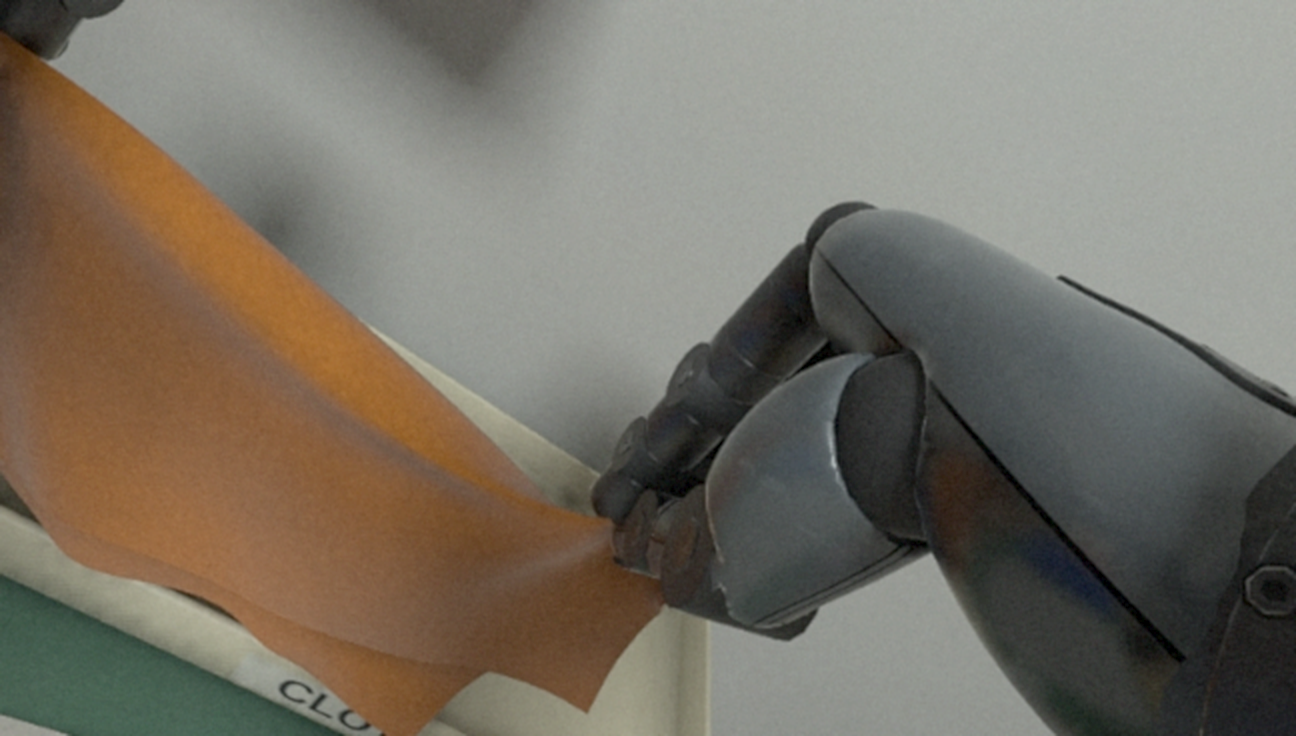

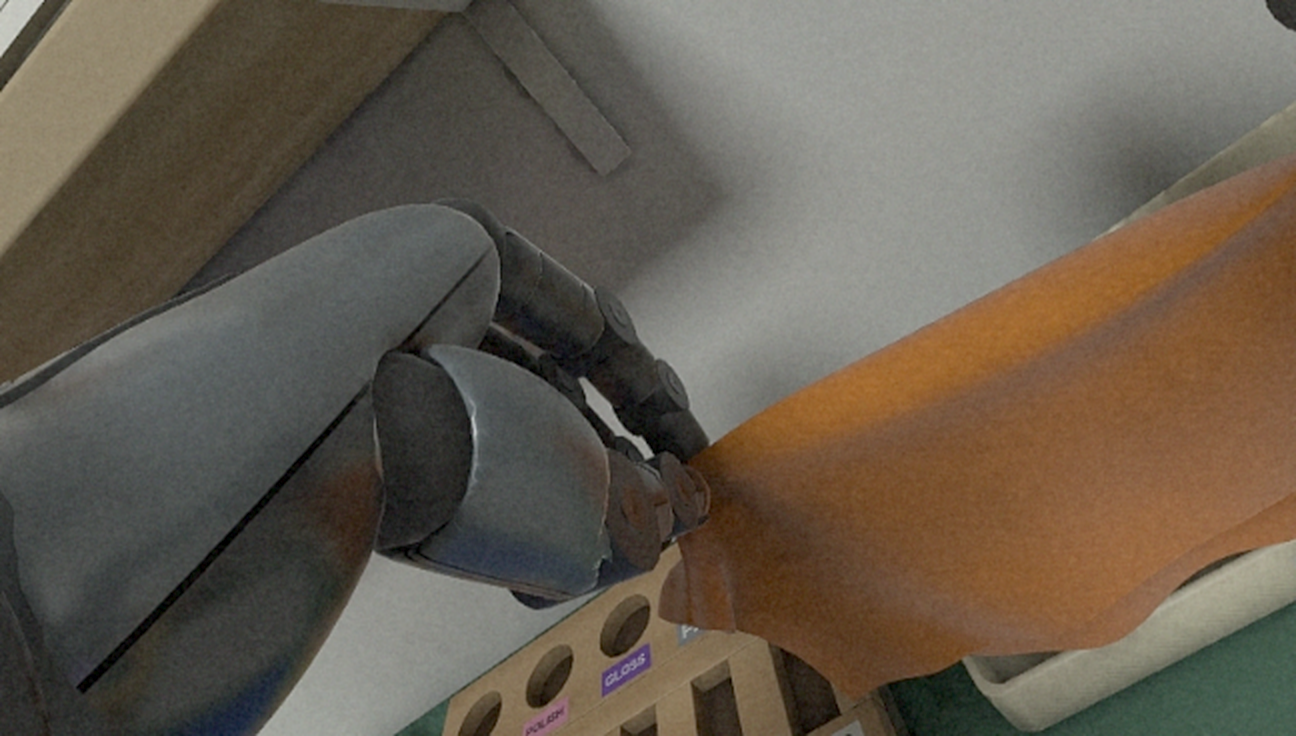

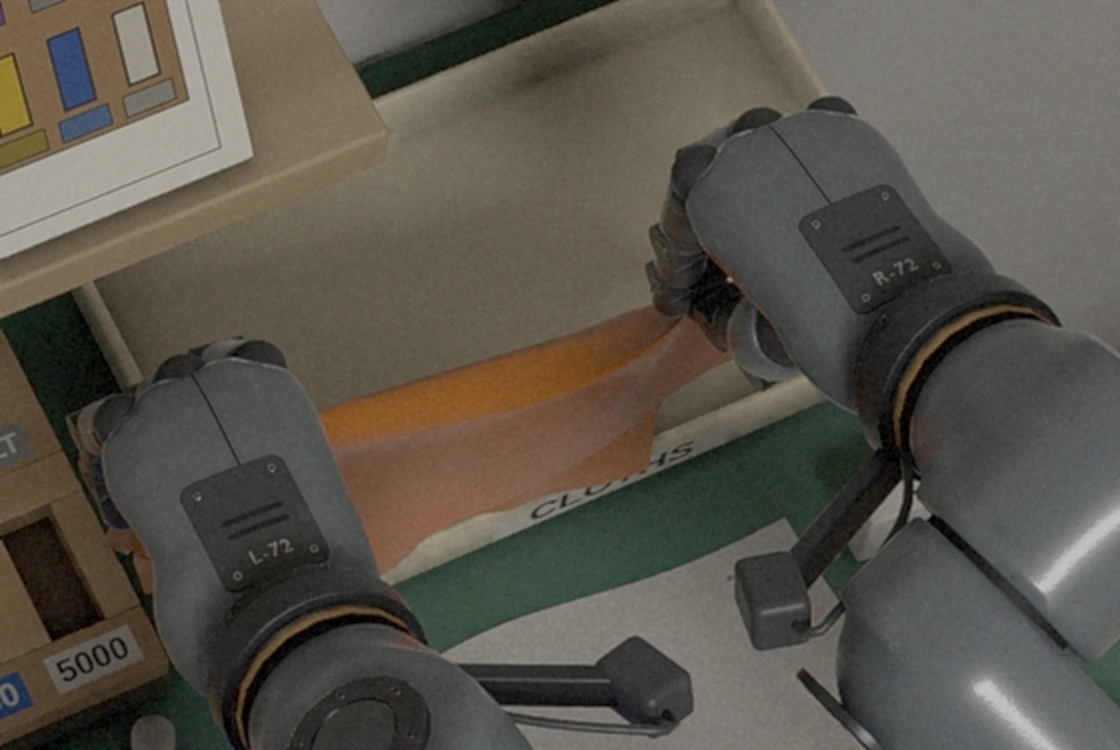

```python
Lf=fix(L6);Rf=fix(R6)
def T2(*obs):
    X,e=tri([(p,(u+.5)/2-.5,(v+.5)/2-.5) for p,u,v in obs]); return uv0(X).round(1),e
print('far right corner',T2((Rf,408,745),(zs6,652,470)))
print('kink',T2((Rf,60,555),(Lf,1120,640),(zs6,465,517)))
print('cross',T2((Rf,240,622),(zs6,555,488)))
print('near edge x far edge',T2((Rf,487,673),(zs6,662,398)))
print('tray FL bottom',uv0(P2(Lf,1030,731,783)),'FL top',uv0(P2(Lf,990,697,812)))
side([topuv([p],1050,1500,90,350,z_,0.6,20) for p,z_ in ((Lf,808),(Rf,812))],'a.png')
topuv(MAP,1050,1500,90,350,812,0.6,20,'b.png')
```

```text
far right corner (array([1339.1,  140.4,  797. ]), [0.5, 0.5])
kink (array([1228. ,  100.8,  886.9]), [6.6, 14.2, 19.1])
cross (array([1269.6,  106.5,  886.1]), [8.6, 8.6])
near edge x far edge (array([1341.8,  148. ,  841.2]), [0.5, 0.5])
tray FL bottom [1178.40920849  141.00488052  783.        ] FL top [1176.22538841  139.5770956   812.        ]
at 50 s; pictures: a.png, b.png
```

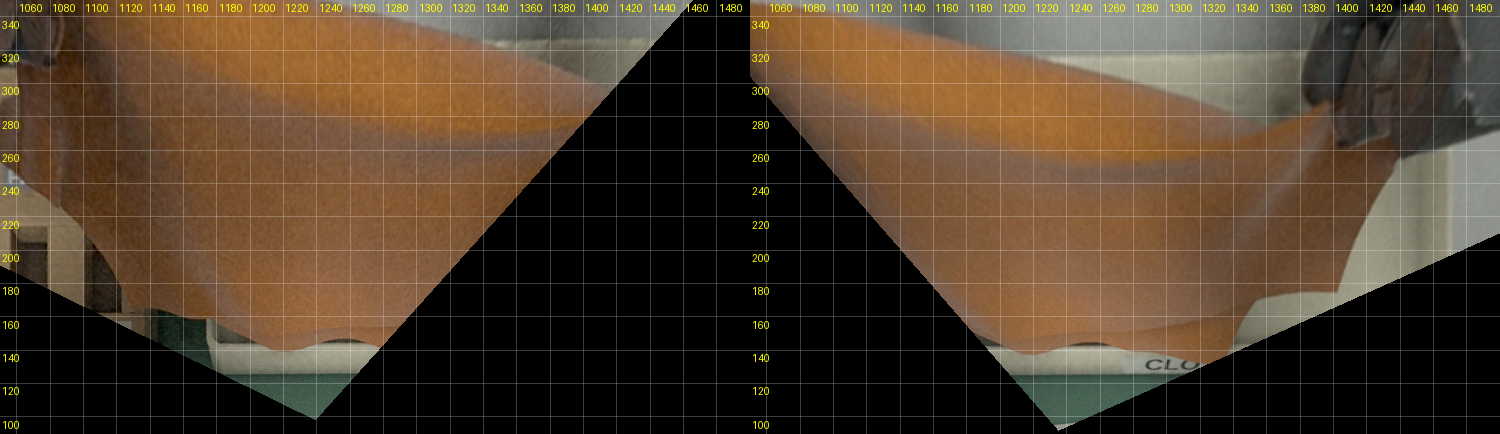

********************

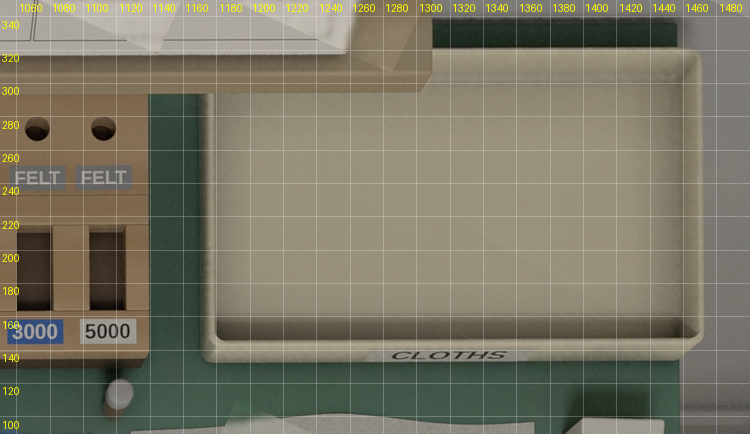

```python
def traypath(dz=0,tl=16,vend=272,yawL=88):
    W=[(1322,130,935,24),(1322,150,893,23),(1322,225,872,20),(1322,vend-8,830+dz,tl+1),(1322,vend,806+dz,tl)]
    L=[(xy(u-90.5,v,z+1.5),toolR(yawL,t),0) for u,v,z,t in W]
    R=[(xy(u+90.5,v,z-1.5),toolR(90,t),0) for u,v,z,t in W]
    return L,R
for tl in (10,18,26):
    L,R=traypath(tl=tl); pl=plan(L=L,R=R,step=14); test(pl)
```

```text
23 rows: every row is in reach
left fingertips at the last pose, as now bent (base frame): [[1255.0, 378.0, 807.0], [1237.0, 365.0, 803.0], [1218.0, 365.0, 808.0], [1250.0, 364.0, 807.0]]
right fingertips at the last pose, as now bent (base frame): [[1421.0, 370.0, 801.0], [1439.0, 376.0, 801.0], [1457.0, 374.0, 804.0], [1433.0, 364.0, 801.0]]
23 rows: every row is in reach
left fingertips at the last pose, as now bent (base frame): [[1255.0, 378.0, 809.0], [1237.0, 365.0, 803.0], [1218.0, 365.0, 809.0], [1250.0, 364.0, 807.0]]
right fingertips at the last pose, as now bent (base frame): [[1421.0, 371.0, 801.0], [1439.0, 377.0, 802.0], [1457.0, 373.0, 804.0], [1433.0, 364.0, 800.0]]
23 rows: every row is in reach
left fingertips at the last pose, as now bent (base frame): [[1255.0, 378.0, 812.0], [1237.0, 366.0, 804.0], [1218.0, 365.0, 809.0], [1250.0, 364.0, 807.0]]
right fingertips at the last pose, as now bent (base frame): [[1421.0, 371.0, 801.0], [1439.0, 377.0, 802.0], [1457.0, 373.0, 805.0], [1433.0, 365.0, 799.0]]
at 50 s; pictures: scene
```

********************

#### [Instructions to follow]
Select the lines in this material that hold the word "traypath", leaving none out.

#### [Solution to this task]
def traypath(dz=0,tl=16,vend=272,yawL=88):
    L,R=traypath(tl=tl); pl=plan(L=L,R=R,step=14); test(pl)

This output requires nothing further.